The
Old Days
You’ve probably heard
the expression back in the old days we did so and so. Well those old
days were teachers that helped us through the days ahead. Here at
Ashcombe, perhaps forty years ago we used a lot of chemicals on our
crops to prevent disease and keep down the insect pests that plagued
them. My bro. Bob and I shared a very small office in a concrete
block building that served as a warehouse, boiler room, packing shed,
and maintenance building.
Often times when we
could catch a minute or two from our many tasks we would discuss how
we farmed our vegetables. The farm, previous to us, had been share
cropped and the farmers had allowed the soil to be depleted of
nutrients. We took regular soil tests and added the recommended
amounts of commercial fertilizer to keep our crops growing and put in
cover crops over winter that added organic matter to the soil. We
thought we were doing all the right things to increase yields of our
crops but really didn’t see a great difference.
Both Bob and I were,
could you say, innovative, and wanted to go beyond the accepted
practices of farming at that time. Organics were not yet come of age
but having had an uncle who farmed with no irrigation only manure and
raised nice crops of vegetables for his roadside market we thought
that there must be a way without manure which we didn’t have to
accomplish the same thing.
We learned of a company
that made a product that was all natural but the ratios of fertilizer
did not meet what our soil tests called for. It was a risk at that
time to put on an untried product but we felt it would be worth the
risk.
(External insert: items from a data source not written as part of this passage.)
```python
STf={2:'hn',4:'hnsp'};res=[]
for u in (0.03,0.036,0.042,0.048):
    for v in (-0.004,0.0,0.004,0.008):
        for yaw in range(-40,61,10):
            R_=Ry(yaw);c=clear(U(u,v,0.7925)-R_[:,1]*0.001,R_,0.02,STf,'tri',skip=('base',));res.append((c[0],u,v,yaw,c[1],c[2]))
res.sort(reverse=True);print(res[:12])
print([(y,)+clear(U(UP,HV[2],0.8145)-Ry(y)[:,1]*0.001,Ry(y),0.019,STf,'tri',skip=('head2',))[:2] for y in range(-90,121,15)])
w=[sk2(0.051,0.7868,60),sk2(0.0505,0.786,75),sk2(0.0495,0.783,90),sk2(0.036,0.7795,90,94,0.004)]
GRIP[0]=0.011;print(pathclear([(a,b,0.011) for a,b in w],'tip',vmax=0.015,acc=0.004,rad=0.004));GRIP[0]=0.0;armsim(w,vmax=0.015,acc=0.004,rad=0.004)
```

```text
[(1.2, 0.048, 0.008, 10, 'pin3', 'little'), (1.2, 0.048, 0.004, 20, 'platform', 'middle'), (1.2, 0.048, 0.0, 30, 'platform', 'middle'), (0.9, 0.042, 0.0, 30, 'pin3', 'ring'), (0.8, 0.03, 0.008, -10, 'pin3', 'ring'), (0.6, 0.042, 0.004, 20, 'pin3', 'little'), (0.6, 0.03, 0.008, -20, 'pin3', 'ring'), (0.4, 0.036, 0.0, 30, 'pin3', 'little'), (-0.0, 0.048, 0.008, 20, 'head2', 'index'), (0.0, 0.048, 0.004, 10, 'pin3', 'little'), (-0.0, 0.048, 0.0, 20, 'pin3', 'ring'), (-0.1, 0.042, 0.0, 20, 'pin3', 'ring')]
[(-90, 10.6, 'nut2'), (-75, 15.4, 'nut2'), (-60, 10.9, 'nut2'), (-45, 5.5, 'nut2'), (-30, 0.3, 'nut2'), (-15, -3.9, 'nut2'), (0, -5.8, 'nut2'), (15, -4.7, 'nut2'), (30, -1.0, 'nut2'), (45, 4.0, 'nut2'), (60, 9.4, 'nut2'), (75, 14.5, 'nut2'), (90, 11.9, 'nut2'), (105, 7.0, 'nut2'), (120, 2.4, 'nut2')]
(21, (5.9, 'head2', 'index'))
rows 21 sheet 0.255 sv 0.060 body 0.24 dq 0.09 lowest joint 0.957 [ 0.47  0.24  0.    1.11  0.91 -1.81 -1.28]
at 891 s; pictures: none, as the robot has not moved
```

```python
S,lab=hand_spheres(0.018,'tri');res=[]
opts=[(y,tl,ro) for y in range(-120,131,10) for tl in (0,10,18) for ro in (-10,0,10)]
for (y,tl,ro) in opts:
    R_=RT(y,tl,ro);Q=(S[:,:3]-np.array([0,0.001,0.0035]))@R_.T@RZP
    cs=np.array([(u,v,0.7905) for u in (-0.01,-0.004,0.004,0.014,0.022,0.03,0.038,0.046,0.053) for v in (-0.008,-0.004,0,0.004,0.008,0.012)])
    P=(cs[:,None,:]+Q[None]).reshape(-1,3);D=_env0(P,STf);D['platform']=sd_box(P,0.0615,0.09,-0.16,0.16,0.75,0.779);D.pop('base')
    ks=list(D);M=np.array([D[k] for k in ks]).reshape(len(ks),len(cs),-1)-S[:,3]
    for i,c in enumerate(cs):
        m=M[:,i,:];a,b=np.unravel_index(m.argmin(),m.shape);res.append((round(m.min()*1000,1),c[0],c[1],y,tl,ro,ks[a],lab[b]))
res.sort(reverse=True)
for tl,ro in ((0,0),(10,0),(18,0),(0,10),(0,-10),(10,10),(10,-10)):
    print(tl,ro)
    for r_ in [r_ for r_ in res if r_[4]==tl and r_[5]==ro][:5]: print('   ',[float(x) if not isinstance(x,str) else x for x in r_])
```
After that decision was made, no commercial fertilizers were
put on our fields and we scouted out crops for insects and only used
low toxicity sprays when damage was evident.
We saw little
difference in yields initially and felt better that we could say no
commercial fertilizers were spread on our fields. Sometime later
perhaps five or six years we tried a one half acre plot completely
organic and separated them in our store marking the organic as such.
At that that time there wasn’t a concern for lesser use of
chemicals and we didn’t continue the half acre. But we could feel
good that our veggies were probably as healthful or more so than many
grown in the area. And were we to have continued to grow in later
years it probably would have been organically.